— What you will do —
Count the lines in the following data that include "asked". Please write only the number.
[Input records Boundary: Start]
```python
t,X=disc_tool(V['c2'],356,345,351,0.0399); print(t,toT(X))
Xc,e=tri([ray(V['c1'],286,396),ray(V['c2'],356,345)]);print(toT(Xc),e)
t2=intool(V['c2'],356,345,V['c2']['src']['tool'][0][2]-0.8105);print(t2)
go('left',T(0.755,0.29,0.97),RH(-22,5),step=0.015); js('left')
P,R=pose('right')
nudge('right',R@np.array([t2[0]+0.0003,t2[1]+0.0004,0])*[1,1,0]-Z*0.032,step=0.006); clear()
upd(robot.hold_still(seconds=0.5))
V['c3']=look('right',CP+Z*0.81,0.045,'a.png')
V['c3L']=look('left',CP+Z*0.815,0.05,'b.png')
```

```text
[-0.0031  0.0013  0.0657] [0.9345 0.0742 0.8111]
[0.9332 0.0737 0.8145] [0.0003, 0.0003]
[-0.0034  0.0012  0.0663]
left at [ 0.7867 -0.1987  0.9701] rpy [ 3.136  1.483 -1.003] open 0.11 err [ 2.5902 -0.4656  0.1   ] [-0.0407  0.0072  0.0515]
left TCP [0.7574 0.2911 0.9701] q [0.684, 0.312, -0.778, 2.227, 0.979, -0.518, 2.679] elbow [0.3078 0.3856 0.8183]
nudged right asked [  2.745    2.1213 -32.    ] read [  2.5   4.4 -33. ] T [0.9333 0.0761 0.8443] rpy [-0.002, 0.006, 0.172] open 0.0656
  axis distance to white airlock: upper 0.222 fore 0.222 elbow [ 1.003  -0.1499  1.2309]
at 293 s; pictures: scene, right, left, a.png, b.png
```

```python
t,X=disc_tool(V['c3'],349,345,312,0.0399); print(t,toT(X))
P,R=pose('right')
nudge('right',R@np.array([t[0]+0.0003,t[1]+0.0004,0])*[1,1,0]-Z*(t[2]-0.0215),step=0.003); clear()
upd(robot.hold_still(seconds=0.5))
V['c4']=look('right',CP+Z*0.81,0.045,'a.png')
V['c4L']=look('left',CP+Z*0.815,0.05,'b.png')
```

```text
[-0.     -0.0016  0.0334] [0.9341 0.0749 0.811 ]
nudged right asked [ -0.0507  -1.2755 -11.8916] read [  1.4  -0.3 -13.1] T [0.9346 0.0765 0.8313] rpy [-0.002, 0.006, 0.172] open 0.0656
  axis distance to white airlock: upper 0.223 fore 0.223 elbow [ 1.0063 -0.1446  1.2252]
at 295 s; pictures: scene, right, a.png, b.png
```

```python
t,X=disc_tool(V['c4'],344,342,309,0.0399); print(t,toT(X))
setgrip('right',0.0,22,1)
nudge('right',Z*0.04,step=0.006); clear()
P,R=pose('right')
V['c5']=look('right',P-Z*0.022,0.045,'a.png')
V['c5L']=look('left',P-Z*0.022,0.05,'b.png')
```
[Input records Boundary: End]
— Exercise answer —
2